Tebaran.com

Sinergi Pemkab Bone & Bank Sulselbar: Menuju Tata Kelola Keuangan Daerah yang Lebih Akurat.

TEBARAN.COM,WATANGPONE —  Kabupaten Bone baru saja mengambil langkah raksasa dalam transformasi digitalnya. Lewat forum High Level Meeting (HLM) Tim Percepatan dan Perluasan Digitalisasi Daerah (TP2DD) di Ballroom Hotel Helios, Rabu (11/2), Pemkab Bone bersama Bank Sulselbar sepakat: Masa depan Bone adalah digital.
​Bukan sekadar diskusi di atas kertas, kolaborasi ini langsung dibuktikan dengan peluncuran tiga aplikasi strategis yang siap merombak cara kerja birokrasi di Bumi Arung Palakka.

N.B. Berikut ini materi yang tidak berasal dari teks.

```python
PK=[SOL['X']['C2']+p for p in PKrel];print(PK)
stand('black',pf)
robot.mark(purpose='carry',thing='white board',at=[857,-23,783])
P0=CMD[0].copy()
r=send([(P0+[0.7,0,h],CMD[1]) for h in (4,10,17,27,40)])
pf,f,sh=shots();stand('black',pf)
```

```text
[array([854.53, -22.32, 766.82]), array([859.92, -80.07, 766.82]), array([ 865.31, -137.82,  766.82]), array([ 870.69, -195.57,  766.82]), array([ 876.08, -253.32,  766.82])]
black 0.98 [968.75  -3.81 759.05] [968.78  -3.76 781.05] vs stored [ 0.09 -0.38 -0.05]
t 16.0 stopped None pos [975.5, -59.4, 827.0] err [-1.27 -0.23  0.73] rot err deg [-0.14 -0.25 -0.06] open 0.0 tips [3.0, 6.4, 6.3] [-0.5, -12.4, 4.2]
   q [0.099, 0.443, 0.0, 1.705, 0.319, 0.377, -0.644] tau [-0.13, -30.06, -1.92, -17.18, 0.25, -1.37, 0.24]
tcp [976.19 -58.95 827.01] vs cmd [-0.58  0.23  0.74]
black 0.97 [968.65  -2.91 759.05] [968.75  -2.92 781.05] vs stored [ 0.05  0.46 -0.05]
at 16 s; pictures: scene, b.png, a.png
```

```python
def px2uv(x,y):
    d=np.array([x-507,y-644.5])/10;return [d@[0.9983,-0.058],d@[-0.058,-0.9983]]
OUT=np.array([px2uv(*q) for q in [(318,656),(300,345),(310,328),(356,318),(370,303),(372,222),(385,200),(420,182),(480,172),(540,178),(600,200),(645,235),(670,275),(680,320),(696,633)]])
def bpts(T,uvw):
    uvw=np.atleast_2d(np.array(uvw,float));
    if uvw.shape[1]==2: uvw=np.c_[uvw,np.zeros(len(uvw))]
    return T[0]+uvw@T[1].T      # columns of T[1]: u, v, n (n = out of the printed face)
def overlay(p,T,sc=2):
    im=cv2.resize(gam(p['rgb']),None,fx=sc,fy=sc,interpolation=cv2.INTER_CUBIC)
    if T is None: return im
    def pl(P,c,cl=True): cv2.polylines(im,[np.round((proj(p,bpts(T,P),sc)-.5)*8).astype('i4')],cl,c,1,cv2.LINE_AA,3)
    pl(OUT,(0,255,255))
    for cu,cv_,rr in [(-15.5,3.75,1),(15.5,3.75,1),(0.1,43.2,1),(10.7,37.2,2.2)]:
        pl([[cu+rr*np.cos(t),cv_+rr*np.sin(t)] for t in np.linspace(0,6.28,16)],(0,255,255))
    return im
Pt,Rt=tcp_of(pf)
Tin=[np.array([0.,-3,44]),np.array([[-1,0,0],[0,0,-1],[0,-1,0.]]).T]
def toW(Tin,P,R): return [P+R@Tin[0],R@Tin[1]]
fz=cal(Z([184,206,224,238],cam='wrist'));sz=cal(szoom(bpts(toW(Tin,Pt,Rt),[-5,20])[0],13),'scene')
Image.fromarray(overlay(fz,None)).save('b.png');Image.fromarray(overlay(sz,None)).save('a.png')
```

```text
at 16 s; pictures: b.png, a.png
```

​Senjata Baru Birokrasi Bone
​Inilah tiga aplikasi “jagoan” yang resmi diluncurkan untuk menciptakan pemerintahan yang lebih transparan dan efisien:
​🚀 PADE Beramal: One-stop solution untuk integrasi berbagai layanan digital pemerintah daerah.
​📦 e-BMD: “Sistem pengawas” aset daerah agar pengelolaan Barang Milik Daerah lebih tertib, akurat, dan tidak ada lagi yang tercecer.
​💼 e-Perjadin: Solusi adminstrasi perjalanan dinas yang lebih praktis dan terpantau secara real-time.
​Dukungan Penuh Sang Mitra Strategis
​Direktur Operasional & TI Bank Sulselbar, Iswadi Ayub, yang hadir langsung dalam acara tersebut menegaskan bahwa pihaknya bukan sekadar penyedia jasa perbankan, melainkan mitra transformasi.
​”Kolaborasi ini bukan hanya soal implementasi teknologi, tetapi bagaimana menghadirkan sistem keuangan daerah yang lebih transparan, efisien, dan terintegrasi,” tegas Iswadi.
​Beliau menambahkan bahwa digitalisasi ini adalah kunci utama untuk meningkatkan kualitas pelayanan publik agar masyarakat Bone merasakan kemudahan yang nyata.


​Sinergi Lintas Sektor
​Kegiatan ini tidak main-main. Kehadiran jajaran Forkopimda, perwakilan Bank Indonesia, serta pimpinan OPD menunjukkan bahwa seluruh elemen di Kabupaten Bone sudah satu frekuensi untuk meninggalkan cara-cara lama yang kaku.
​Dengan integrasi transaksi berbasis elektronik ini, Kabupaten Bone diproyeksikan akan menjadi daerah yang lebih modern, adaptif, dan tentunya lebih akuntabel dalam mengelola uang rakyat.